Он пропал так же неожиданно, как и появился. А возможно, он никуда и не пропадал, просто я теперь перестал его видеть. В первые минуты мне казалось, что вообще ничего этого не было. Никакого странного человека в белой рубашке с коротким рукавом, в белых брюках и в запыленных сандалиях на босу ногу.
Скорее всего, мне все это привиделось. Меня просто хватил солнечный удар, плюс еще все эти любовные переживания. Конечно же, привиделось, думал я тогда. Потому что если бы я рассказал об этом какому-нибудь священнику, он тут же обвинил бы меня в непомерной гордыне. Священники, которые ночами напролет молятся за людей — не видят его, а глупый мальчик, страдающей от не менее глупой, даже не юношеской, а почти что детской любви, шел рядом с ним по обочине Каширского шоссе и разговаривал. Да, у меня не было никаких материальных свидетельств подтверждающих реальность этого разговора. Никто кроме меня не видел этого человека в белом, который говорил мне о любви и о своем друге Петре, и том, что он забирает у меня то, что приносит радость и страдание одновременно. Забирает… Забрал.
И тогда я остановился как вкопанный и прислушался к своим ощущениям. И мгновенная, страшная, опустошающая сознание ясность понимания того, что мир для меня изменился, перевернуло все во мне, и я присел на корточки, и обхватил руками голову, и часто задышал. Мир изменился, и он теперь никогда не будет для меня прежним. Это вся та же планета Земля, это все те же город Москва и Каширское шоссе, по которому с гулом проносятся машины, обдавая обочину смрадом выхлопа и пылью. Но в то же время это был совсем другой мир, потому что в нем для меня теперь не было того волнующего, щемящего чувства, которое последний год приносило безумный восторг и радость, а в последний день — оглушительную, дикую боль, терпеть которую уже не было сил.
Теперь в моей душе была холодная, словно поверхность заледеневшей на морозе реки, ясность, ясность и понимание того, что я теперь по-другому смотрю на мир.

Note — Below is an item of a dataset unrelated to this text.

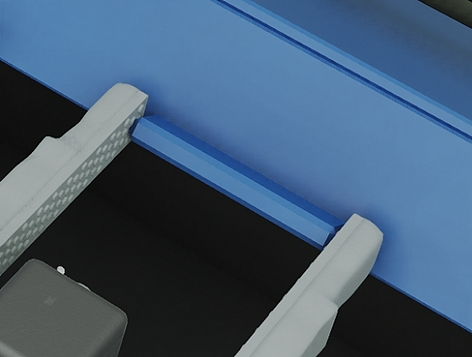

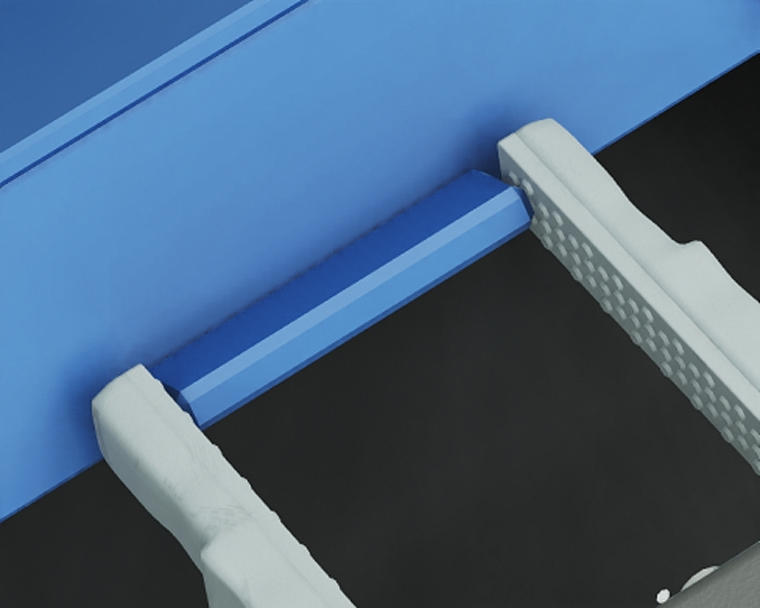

Я огляделся по сторонам. Мир не утратил прежних красок, звуков и запахов, но в то же время он был каким-то холодным, блестящим и ярким, как снег, искрящийся на зимнем солнце. И мне стало одновременно легко и грустно оттого, что боли, любовной агонии в моем сердце больше нет, но я не знал пока, как буду жить с этим дальше, что меня ждет.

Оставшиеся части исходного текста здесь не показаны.